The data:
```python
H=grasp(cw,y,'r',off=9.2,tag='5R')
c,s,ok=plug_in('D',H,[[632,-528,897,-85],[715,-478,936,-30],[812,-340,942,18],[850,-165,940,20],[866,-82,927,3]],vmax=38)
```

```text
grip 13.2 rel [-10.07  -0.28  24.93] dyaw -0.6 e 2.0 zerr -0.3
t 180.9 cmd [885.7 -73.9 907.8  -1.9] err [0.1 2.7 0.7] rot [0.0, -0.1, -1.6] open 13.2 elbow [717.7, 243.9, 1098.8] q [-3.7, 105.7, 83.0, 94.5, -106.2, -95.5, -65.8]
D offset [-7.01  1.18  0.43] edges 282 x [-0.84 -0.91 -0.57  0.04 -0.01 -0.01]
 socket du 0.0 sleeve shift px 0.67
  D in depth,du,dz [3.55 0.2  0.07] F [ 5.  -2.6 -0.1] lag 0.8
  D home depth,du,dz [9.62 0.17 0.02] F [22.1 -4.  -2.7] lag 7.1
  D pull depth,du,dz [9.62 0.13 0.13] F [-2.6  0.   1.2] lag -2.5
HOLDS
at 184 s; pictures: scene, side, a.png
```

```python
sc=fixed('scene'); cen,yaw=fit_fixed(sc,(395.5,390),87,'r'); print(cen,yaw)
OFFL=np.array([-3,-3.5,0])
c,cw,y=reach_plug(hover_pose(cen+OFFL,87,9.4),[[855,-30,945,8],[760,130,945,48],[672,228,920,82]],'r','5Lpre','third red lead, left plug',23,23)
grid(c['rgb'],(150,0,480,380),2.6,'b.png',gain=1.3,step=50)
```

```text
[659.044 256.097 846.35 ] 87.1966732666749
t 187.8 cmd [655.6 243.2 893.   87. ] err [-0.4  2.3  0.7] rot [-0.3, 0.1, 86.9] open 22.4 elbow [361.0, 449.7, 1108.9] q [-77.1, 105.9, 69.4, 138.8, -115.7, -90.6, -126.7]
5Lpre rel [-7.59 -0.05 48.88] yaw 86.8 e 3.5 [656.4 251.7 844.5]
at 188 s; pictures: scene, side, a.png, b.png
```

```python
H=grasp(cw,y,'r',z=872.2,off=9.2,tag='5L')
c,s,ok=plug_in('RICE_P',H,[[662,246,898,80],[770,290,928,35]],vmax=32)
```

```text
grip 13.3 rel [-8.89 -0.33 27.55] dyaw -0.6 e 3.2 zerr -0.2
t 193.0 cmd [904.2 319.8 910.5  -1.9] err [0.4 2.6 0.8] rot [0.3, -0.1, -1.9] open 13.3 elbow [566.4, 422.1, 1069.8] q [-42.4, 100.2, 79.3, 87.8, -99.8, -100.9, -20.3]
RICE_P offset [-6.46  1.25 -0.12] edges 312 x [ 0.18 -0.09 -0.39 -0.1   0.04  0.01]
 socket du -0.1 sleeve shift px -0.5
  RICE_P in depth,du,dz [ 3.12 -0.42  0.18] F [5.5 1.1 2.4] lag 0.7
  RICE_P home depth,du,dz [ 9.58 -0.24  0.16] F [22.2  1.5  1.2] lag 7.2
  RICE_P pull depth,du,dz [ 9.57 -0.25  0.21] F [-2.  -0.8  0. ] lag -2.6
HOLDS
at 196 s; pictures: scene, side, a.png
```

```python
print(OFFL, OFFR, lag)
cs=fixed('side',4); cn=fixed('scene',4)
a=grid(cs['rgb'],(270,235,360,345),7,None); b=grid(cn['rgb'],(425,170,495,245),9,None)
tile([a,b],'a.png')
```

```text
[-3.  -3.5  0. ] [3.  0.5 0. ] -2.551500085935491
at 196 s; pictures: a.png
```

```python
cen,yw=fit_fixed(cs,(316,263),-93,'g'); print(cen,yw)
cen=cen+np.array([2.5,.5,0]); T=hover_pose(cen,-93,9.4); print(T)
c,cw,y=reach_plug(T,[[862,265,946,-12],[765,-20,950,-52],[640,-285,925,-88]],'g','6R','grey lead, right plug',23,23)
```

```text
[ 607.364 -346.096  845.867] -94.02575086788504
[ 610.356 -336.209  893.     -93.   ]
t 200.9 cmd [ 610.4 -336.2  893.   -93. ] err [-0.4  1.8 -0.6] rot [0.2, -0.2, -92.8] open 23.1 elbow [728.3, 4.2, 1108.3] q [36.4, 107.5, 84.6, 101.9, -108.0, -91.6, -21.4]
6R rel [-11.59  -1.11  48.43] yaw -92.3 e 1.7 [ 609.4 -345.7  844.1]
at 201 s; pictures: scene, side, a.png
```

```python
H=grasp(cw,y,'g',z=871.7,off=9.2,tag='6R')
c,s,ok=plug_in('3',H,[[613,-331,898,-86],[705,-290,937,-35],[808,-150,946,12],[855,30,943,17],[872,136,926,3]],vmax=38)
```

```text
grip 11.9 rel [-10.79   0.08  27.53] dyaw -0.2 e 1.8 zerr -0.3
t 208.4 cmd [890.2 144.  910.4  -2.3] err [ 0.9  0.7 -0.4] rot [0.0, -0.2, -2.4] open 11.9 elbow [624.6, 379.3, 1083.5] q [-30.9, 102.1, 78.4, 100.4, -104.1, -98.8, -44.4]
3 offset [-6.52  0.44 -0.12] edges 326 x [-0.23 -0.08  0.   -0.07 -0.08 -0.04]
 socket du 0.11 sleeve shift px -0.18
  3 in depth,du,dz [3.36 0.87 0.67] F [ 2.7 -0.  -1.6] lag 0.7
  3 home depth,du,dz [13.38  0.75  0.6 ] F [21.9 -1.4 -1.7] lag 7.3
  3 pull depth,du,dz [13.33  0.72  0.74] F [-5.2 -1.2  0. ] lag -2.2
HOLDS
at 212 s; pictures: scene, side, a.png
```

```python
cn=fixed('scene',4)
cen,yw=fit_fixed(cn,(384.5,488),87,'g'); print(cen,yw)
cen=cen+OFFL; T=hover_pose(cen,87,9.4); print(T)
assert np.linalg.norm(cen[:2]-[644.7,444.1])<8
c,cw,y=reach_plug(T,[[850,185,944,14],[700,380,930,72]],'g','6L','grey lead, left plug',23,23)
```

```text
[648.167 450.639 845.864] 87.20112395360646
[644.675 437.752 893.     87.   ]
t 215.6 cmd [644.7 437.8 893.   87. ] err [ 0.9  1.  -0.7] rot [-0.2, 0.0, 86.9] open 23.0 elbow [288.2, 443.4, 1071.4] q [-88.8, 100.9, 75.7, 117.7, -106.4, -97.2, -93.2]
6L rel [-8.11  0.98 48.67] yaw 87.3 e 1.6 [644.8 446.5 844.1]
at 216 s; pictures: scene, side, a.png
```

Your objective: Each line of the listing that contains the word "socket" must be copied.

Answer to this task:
 socket du 0.0 sleeve shift px 0.67
 socket du -0.1 sleeve shift px -0.5
 socket du 0.11 sleeve shift px -0.18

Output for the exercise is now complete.